Three days ago, Polkadot (DOT) ran into a lot of resistance at $23. The bulls haven’t given up ground to the bears, which is a good sign for the stock.
There is a good chance that the bulls are expecting a break above the high level of resistance.
This means that the path of least resistance is going up. The 20-day EMA ($20) is going up and the RSI is going up, which means that there will be less resistance going up.
If the price stays above $23, the DOT/USDT pair could pick up speed and rise to the 200-day SMA (29).
If the price goes down from where it is now and breaks below the 20-day EMA, it will show that the bullish momentum may be weakening.
They may stay between $16 and $23 for a while.
March 28 saw the price of Dogecoin (DOGE) rise above $0.15. The long wick on the day’s candlestick shows that bears are selling at higher prices.
Moving averages have crossed in a positive direction, and the RSI is in the “bullish” zone, which means that the bulls have the upper hand.
If the price moves up from where it is now and breaks above $0.15, the DOGE/USDT pair could rise to the overhead resistance at $0.17, where the bears may again try to stop it.

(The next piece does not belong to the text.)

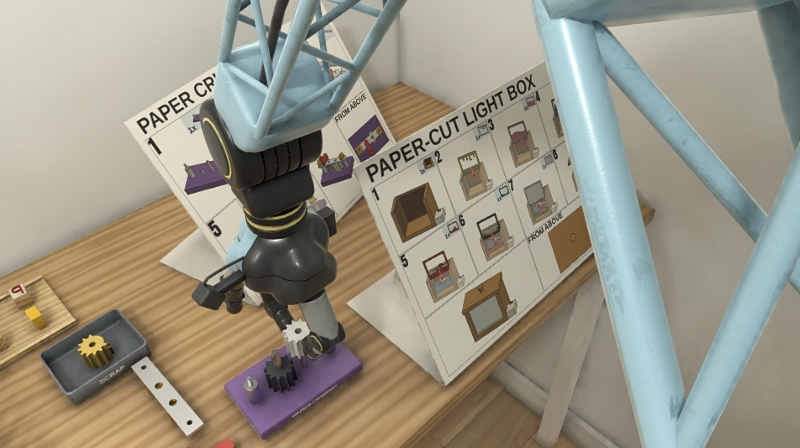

If the price keeps going down and breaks below the moving averages, it will show that the pair may stay in the range between $0.17 and $0.10 for a while longer.
The author’s thoughts and opinions are entirely his or her own and do not necessarily reflect those of CoinNewsDaily. Each investing and trading action entails risk; before making a decision, you should conduct your own research. Market data is provided by HitBTC exchange.